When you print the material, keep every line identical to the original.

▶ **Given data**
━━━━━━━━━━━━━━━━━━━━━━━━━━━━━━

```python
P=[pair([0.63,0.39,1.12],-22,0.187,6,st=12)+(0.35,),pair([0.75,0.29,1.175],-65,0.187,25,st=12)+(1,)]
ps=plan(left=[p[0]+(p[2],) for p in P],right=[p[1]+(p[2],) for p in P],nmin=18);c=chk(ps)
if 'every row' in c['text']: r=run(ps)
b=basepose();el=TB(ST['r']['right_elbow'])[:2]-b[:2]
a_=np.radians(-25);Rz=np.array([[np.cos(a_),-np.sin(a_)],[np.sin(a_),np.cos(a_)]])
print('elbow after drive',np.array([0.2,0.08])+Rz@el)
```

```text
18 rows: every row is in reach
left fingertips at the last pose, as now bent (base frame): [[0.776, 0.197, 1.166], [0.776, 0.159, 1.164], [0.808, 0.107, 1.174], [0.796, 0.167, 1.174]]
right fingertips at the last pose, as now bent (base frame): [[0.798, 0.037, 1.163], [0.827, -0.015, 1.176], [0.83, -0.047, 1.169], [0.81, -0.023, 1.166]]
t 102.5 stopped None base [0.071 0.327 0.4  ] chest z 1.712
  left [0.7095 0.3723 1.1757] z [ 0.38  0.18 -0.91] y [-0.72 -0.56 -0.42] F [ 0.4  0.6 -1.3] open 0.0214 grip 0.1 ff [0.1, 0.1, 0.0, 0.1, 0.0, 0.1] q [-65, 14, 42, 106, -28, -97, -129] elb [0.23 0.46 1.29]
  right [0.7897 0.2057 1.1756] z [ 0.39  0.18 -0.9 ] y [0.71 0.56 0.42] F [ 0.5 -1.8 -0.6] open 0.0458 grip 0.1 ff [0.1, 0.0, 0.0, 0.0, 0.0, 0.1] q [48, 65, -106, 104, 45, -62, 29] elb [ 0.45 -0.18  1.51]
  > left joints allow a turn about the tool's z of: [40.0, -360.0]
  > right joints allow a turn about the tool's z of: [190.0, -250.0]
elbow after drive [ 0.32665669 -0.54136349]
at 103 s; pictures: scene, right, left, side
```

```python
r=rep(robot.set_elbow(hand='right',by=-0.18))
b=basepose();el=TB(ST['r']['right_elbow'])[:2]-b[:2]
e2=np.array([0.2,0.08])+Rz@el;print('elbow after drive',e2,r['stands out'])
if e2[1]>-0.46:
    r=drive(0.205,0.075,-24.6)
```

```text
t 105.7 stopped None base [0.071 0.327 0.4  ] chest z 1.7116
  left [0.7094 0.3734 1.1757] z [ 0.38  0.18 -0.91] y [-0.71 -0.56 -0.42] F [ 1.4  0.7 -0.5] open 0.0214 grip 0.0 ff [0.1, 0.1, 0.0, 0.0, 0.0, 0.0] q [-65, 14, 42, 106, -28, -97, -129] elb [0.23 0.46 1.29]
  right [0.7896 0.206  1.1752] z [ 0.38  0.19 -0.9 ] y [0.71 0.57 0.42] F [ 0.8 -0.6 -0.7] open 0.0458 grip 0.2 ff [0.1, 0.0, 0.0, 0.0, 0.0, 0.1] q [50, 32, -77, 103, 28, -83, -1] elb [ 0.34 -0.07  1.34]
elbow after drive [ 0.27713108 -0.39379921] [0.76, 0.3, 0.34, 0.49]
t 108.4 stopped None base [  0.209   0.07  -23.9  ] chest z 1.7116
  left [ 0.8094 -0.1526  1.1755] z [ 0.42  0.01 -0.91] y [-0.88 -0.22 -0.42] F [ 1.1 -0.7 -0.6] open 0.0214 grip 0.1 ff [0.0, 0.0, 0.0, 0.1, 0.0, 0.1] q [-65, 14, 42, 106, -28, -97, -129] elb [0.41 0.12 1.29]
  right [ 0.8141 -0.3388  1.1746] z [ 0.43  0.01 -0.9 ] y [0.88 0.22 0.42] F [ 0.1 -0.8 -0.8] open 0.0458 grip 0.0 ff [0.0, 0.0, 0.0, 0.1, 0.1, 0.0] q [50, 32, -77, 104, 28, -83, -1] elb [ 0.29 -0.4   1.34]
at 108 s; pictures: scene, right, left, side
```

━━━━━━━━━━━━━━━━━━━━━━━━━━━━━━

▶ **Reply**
```python
P=[pair([0.63,0.39,1.12],-22,0.187,6,st=12)+(0.35,),pair([0.75,0.29,1.175],-65,0.187,25,st=12)+(1,)]
ps=plan(left=[p[0]+(p[2],) for p in P],right=[p[1]+(p[2],) for p in P],nmin=18);c=chk(ps)
if 'every row' in c['text']: r=run(ps)
b=basepose();el=TB(ST['r']['right_elbow'])[:2]-b[:2]
a_=np.radians(-25);Rz=np.array([[np.cos(a_),-np.sin(a_)],[np.sin(a_),np.cos(a_)]])
print('elbow after drive',np.array([0.2,0.08])+Rz@el)
```

```text
18 rows: every row is in reach
left fingertips at the last pose, as now bent (base frame): [[0.776, 0.197, 1.166], [0.776, 0.159, 1.164], [0.808, 0.107, 1.174], [0.796, 0.167, 1.174]]
right fingertips at the last pose, as now bent (base frame): [[0.798, 0.037, 1.163], [0.827, -0.015, 1.176], [0.83, -0.047, 1.169], [0.81, -0.023, 1.166]]
t 102.5 stopped None base [0.071 0.327 0.4  ] chest z 1.712
  left [0.7095 0.3723 1.1757] z [ 0.38  0.18 -0.91] y [-0.72 -0.56 -0.42] F [ 0.4  0.6 -1.3] open 0.0214 grip 0.1 ff [0.1, 0.1, 0.0, 0.1, 0.0, 0.1] q [-65, 14, 42, 106, -28, -97, -129] elb [0.23 0.46 1.29]
  right [0.7897 0.2057 1.1756] z [ 0.39  0.18 -0.9 ] y [0.71 0.56 0.42] F [ 0.5 -1.8 -0.6] open 0.0458 grip 0.1 ff [0.1, 0.0, 0.0, 0.0, 0.0, 0.1] q [48, 65, -106, 104, 45, -62, 29] elb [ 0.45 -0.18  1.51]
  > left joints allow a turn about the tool's z of: [40.0, -360.0]
  > right joints allow a turn about the tool's z of: [190.0, -250.0]
elbow after drive [ 0.32665669 -0.54136349]
at 103 s; pictures: scene, right, left, side
```

```python
r=rep(robot.set_elbow(hand='right',by=-0.18))
b=basepose();el=TB(ST['r']['right_elbow'])[:2]-b[:2]
e2=np.array([0.2,0.08])+Rz@el;print('elbow after drive',e2,r['stands out'])
if e2[1]>-0.46:
    r=drive(0.205,0.075,-24.6)
```

```text
t 105.7 stopped None base [0.071 0.327 0.4  ] chest z 1.7116
  left [0.7094 0.3734 1.1757] z [ 0.38  0.18 -0.91] y [-0.71 -0.56 -0.42] F [ 1.4  0.7 -0.5] open 0.0214 grip 0.0 ff [0.1, 0.1, 0.0, 0.0, 0.0, 0.0] q [-65, 14, 42, 106, -28, -97, -129] elb [0.23 0.46 1.29]
  right [0.7896 0.206  1.1752] z [ 0.38  0.19 -0.9 ] y [0.71 0.57 0.42] F [ 0.8 -0.6 -0.7] open 0.0458 grip 0.2 ff [0.1, 0.0, 0.0, 0.0, 0.0, 0.1] q [50, 32, -77, 103, 28, -83, -1] elb [ 0.34 -0.07  1.34]
elbow after drive [ 0.27713108 -0.39379921] [0.76, 0.3, 0.34, 0.49]
t 108.4 stopped None base [  0.209   0.07  -23.9  ] chest z 1.7116
  left [ 0.8094 -0.1526  1.1755] z [ 0.42  0.01 -0.91] y [-0.88 -0.22 -0.42] F [ 1.1 -0.7 -0.6] open 0.0214 grip 0.1 ff [0.0, 0.0, 0.0, 0.1, 0.0, 0.1] q [-65, 14, 42, 106, -28, -97, -129] elb [0.41 0.12 1.29]
  right [ 0.8141 -0.3388  1.1746] z [ 0.43  0.01 -0.9 ] y [0.88 0.22 0.42] F [ 0.1 -0.8 -0.8] open 0.0458 grip 0.0 ff [0.0, 0.0, 0.0, 0.1, 0.1, 0.0] q [50, 32, -77, 104, 28, -83, -1] elb [ 0.29 -0.4   1.34]
at 108 s; pictures: scene, right, left, side
```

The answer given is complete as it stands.